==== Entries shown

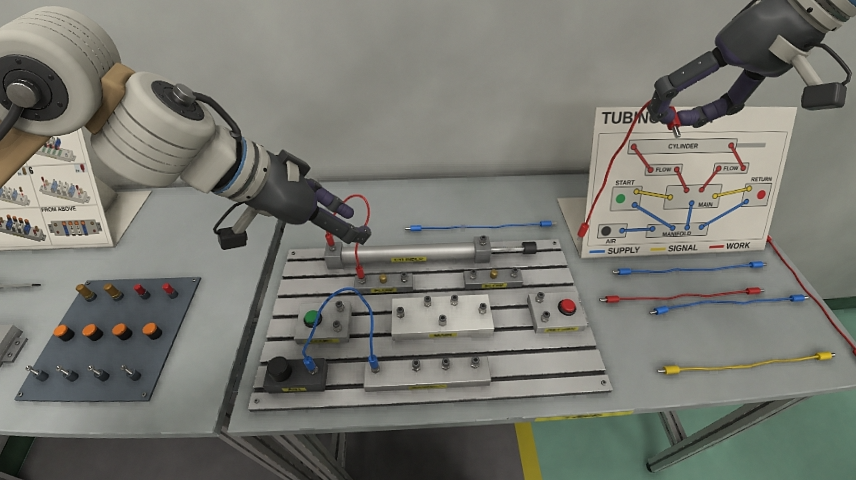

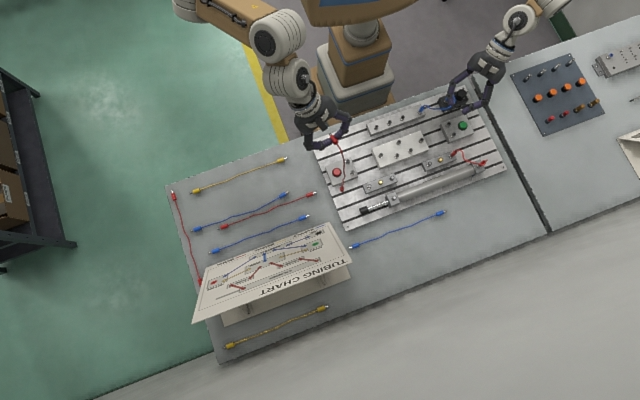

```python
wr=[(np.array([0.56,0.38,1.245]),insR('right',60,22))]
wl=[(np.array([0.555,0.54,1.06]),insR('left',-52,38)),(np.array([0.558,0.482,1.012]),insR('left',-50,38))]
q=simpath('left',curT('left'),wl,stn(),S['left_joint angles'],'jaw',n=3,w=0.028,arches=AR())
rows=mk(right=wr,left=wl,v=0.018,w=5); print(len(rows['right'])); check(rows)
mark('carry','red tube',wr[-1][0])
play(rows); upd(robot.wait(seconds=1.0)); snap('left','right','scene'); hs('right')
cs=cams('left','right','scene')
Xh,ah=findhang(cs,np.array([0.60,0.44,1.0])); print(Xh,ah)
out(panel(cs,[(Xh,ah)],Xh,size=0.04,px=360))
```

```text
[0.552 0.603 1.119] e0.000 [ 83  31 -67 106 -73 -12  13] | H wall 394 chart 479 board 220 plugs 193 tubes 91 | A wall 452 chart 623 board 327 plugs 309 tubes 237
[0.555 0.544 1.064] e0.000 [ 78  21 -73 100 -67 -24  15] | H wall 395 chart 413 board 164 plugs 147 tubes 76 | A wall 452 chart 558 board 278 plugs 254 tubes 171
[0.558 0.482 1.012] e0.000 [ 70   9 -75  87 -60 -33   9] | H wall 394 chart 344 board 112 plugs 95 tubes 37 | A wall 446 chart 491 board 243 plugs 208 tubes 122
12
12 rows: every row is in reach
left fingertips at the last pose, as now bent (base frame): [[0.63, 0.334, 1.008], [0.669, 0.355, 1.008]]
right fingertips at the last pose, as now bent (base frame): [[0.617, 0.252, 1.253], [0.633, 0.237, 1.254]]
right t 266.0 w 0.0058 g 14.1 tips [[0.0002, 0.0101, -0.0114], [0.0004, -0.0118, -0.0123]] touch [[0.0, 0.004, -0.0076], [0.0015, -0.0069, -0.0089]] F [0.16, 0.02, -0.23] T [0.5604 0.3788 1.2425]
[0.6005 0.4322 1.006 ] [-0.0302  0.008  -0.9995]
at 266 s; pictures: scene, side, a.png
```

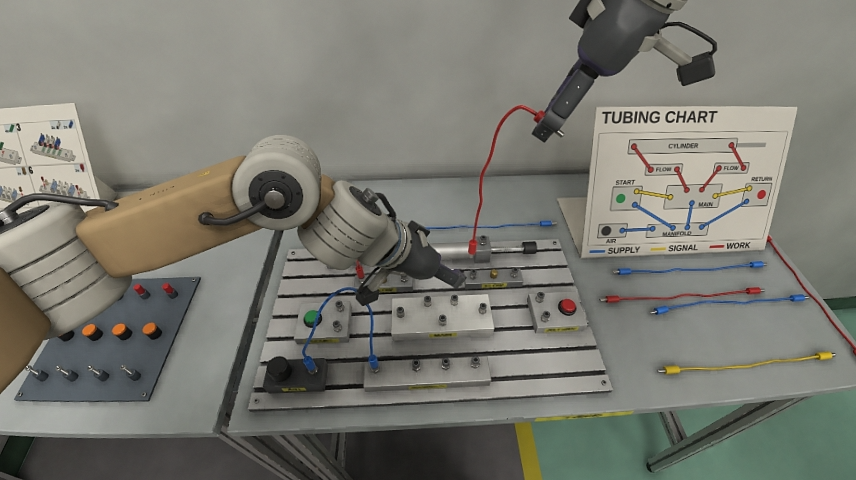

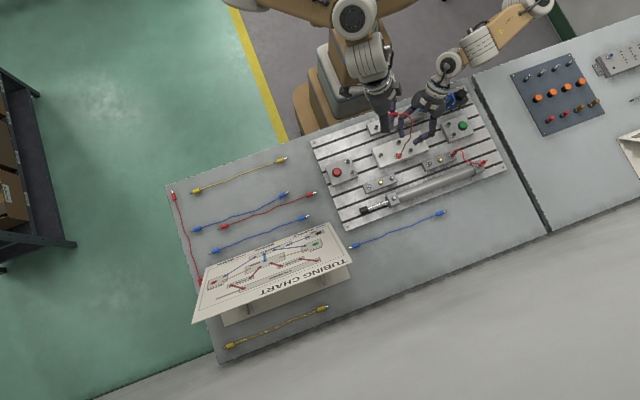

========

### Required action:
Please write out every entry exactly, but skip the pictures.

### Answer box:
```python
wr=[(np.array([0.56,0.38,1.245]),insR('right',60,22))]
wl=[(np.array([0.555,0.54,1.06]),insR('left',-52,38)),(np.array([0.558,0.482,1.012]),insR('left',-50,38))]
q=simpath('left',curT('left'),wl,stn(),S['left_joint angles'],'jaw',n=3,w=0.028,arches=AR())
rows=mk(right=wr,left=wl,v=0.018,w=5); print(len(rows['right'])); check(rows)
mark('carry','red tube',wr[-1][0])
play(rows); upd(robot.wait(seconds=1.0)); snap('left','right','scene'); hs('right')
cs=cams('left','right','scene')
Xh,ah=findhang(cs,np.array([0.60,0.44,1.0])); print(Xh,ah)
out(panel(cs,[(Xh,ah)],Xh,size=0.04,px=360))
```

```text
[0.552 0.603 1.119] e0.000 [ 83  31 -67 106 -73 -12  13] | H wall 394 chart 479 board 220 plugs 193 tubes 91 | A wall 452 chart 623 board 327 plugs 309 tubes 237
[0.555 0.544 1.064] e0.000 [ 78  21 -73 100 -67 -24  15] | H wall 395 chart 413 board 164 plugs 147 tubes 76 | A wall 452 chart 558 board 278 plugs 254 tubes 171
[0.558 0.482 1.012] e0.000 [ 70   9 -75  87 -60 -33   9] | H wall 394 chart 344 board 112 plugs 95 tubes 37 | A wall 446 chart 491 board 243 plugs 208 tubes 122
12
12 rows: every row is in reach
left fingertips at the last pose, as now bent (base frame): [[0.63, 0.334, 1.008], [0.669, 0.355, 1.008]]
right fingertips at the last pose, as now bent (base frame): [[0.617, 0.252, 1.253], [0.633, 0.237, 1.254]]
right t 266.0 w 0.0058 g 14.1 tips [[0.0002, 0.0101, -0.0114], [0.0004, -0.0118, -0.0123]] touch [[0.0, 0.004, -0.0076], [0.0015, -0.0069, -0.0089]] F [0.16, 0.02, -0.23] T [0.5604 0.3788 1.2425]
[0.6005 0.4322 1.006 ] [-0.0302  0.008  -0.9995]
at 266 s; pictures: scene, side, a.png
```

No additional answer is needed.